Senate Minority Leader Mitch McConnell, Kentucky Republican also didn’t answer directly Sunday when asked by NBC whether he supports Mr. Ryan’s plan.
He instead pointed to Mr. Obama’s bipartisan deficit reduction commission as an incubator of solutions to the “serious long-term debt problem - unfunded liabilities related to Social Security, Medicare and Medicaid.”
“I don’t think we ought to make what they may be doing a political football between now and November,” Mr. McConnell said.
In 2005, Democrats blasted Republicans for pushing through $10 billion in Medicare and Medicaid cuts.
Over the past year, Republicans turned the tables on entitlement programs, accusing Democrats of cutting hundreds of billions of dollars from Medicare in their health care overhaul.
Now it’s Democrats’ turn, and the focus is on Social Security.
At three campaign stops in Pennsylvania on Thursday, Republican Senate candidate Patrick J. Toomey faced people holding signs calling on him not to touch the program.

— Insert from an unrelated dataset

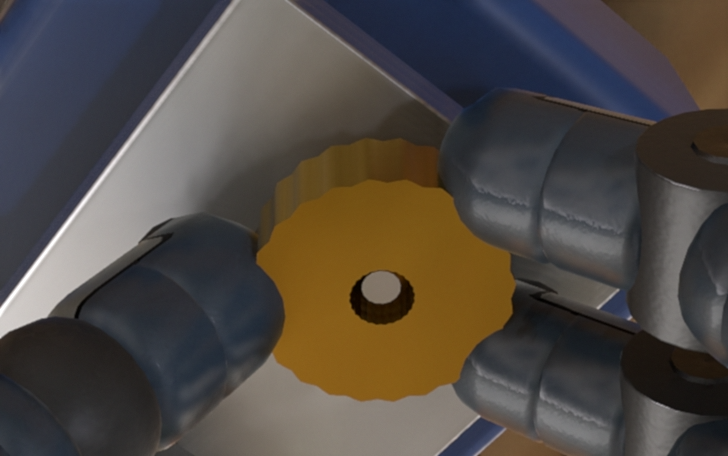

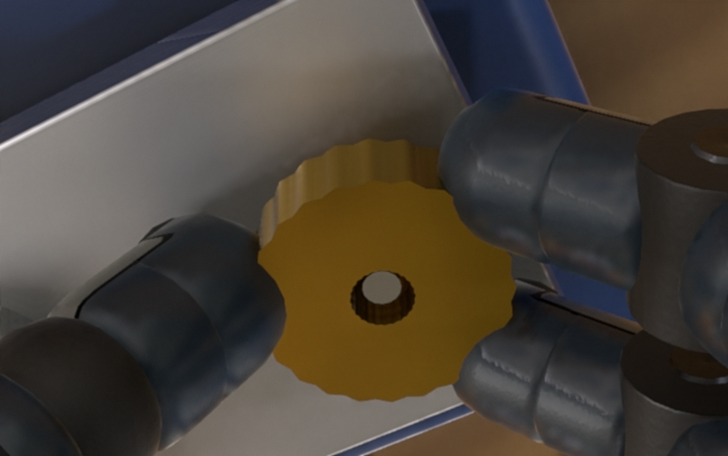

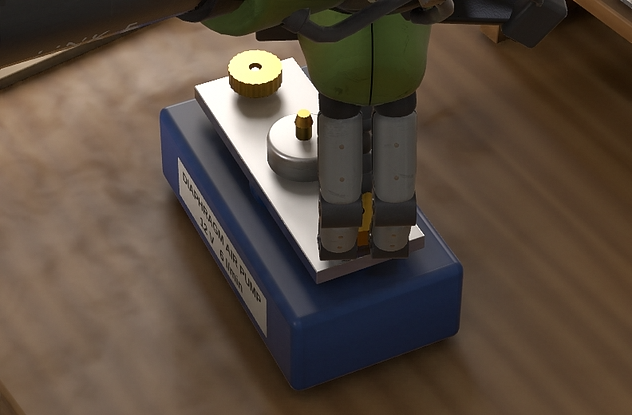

The official legislative version of Mr. Ryan’s plan stretches to 629 pages and touches on all areas: It would turn Medicare and Medicaid into vouchers to pay for private insurance, with spending increases tightly controlled; it would peg Social Security increases to slower-rising prices rather than wages, and would allow personal investment accounts as part of the program; and it would overhaul the tax code, removing most deductions and special carve-outs for individuals, and replacing the corporate income tax with a consumption tax.
As much as anything, Mr. Ryan’s plan has been the starting point of plenty of conversations among serious-minded legislators and think tanks.

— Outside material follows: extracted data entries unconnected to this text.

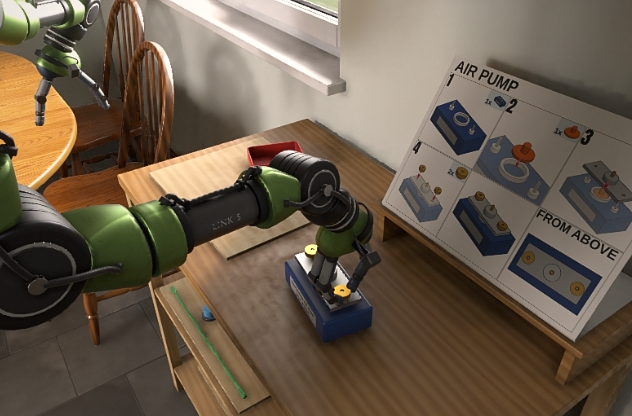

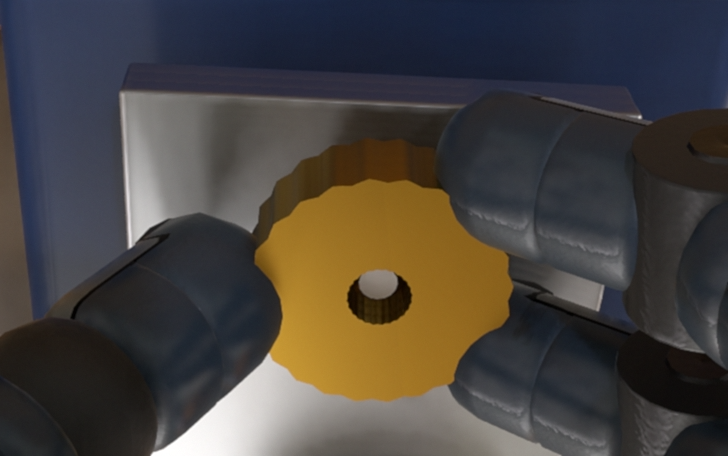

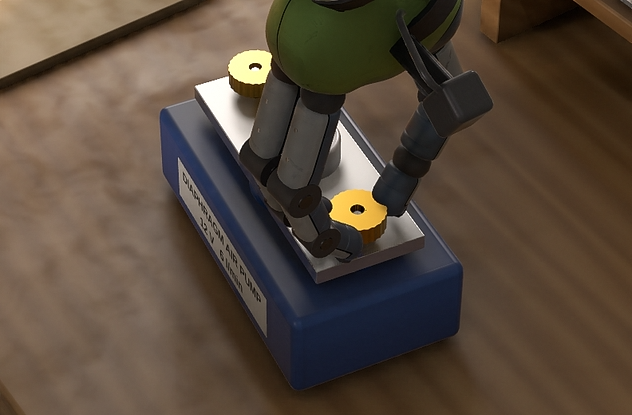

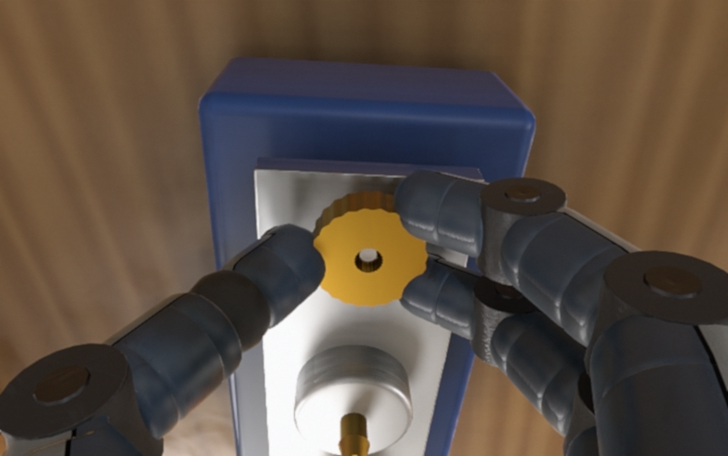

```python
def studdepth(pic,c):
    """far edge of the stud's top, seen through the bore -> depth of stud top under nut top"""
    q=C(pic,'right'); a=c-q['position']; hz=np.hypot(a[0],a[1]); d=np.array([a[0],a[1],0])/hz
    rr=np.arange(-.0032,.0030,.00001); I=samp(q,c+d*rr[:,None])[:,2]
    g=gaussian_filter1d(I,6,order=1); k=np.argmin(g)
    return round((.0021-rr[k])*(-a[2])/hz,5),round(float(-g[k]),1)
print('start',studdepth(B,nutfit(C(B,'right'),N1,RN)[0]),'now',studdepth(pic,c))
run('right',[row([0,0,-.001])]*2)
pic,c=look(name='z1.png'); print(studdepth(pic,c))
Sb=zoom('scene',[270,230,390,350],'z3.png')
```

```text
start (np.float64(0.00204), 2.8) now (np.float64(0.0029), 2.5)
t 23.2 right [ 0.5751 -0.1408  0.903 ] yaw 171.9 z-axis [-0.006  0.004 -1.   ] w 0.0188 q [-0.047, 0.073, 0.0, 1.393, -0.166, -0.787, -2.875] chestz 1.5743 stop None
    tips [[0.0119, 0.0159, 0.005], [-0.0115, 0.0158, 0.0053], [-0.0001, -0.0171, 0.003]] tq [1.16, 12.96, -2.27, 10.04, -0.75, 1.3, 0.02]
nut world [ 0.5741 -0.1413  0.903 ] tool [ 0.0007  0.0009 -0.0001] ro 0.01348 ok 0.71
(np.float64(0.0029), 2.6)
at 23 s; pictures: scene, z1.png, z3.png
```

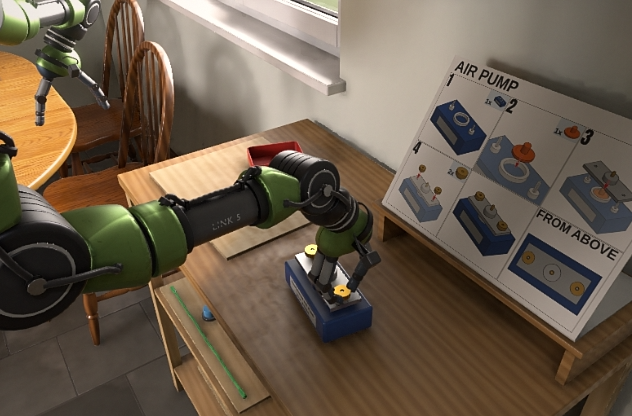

The Center on Budget and Policy Priorities, a left-leaning think tank, said it amounts to “enormous tax cuts for the affluent” and challenged analysts who said it would reduce the debt, arguing that it instead would lead to decades of unsustainable debt levels. The Heritage Foundation, though, called the Ryan tax proposal “an intellectually sound, coherent and fundamental path to tax reform.”
Mr. Ryan has had dueling columns with New York Times columnist Paul Krugman, who said the congressman was “serving up leftovers from the 1990s, drenched in flimflam sauce.”
Along the way, he’s won praise from Mr. Obama and House Majority Leader Steny H. Hoyer, Maryland Democrat, for starting a discussion.
Mr. Hoyer said it’s striking that the plan, which Mr. Ryan first introduced in 2008 and then revised in January, hasn’t gained more Republican support.
“The Republican Party has run away from Paul Ryan’s plan, even though you’d expect it to rush to embrace a proposal based on spending cuts,” he said in a June speech calling for bipartisan solutions on long-term budget challenges.
Many of the House GOP’s strongest spending watchdogs are among the 13 co-sponsors of the bill, while a handful of Republican candidates in both the House and Senate have voiced varying levels of support.
“I like just about every part of it, and you’ve got to commend him for putting it out there,” Dan Kapanke, who is seeking to unseat Rep. Ron Kind, Wisconsin Democrat, said this month, according to the Tomah Journal.